Nope. Imagine a bird flying along, flapping its wings up and down - the wing tips trace out a wave pattern. But the bird is not a wave. That is how to picture what a photon of light or an electron is doing - they are tracing out a wave pattern and interfere in a way that makes the same patterns as actual waves in a medium.

You seem to have missed out on a century of wave-particle duality. ;) Every moving particle has a wave side to it; electrons, photons, protons, atoms, molecules, …

My own Physics classes diffract electron beams through graphite crystals as part of their course, and they use measurements of the interference pattern to deduce the atomic spacing of graphite.
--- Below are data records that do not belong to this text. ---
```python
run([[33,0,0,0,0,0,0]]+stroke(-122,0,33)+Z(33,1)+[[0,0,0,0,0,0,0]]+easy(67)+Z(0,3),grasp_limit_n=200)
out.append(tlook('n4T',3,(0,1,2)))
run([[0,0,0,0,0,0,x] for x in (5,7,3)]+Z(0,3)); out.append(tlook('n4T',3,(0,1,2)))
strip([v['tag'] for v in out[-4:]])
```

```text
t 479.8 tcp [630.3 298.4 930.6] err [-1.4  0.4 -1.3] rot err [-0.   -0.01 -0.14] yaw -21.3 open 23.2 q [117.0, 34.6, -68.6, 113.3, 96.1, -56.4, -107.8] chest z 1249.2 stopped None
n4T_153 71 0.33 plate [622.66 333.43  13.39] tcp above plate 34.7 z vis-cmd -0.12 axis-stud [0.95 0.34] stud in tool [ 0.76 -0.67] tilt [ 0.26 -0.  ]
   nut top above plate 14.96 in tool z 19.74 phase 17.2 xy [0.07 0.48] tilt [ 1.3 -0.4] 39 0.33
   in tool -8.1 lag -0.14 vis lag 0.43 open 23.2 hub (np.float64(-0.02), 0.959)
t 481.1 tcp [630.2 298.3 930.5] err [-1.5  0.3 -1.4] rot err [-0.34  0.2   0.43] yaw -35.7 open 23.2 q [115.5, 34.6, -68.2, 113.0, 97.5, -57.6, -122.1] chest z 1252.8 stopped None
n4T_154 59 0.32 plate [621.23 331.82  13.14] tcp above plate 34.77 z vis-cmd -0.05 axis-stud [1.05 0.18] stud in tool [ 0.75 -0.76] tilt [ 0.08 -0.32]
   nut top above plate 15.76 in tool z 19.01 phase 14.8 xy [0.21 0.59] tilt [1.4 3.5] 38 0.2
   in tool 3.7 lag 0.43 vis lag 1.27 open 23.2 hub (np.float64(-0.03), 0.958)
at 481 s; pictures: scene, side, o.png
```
The interference is very strong you know, and exactly the same as the interference of light. Measuring electron interference is a standard high-school experiment over here. Didn't you study Physics at school?

Now, I was asked a question and I answered it. There is plenty of reason to think that an ether exists. There is ONE experiment used as "proof" that it doesn't. Not even the supervising scientist who performed the experiment agreed that it was proof of the non-existence of an ether. The only reason it's taken to be such is because Einstien's theories require it.

Clete

ONE experiment? Is that what you really think? No, that is so far from the truth. There are a huge number of experiments that verify the principles of relativity, with some more recent ones operating to a fantastic level of precision. The second Michelson-Morley experiment has a precision of about 1% of the effect predicted by the æther model, while modern versions reach a precision one thousand trillion times better (1 in 10 to the 17th power), and still no effect measured. And there are much more sensitive experiments available (any æther effect would royally screw up the gravitational wave detectors like LIGO).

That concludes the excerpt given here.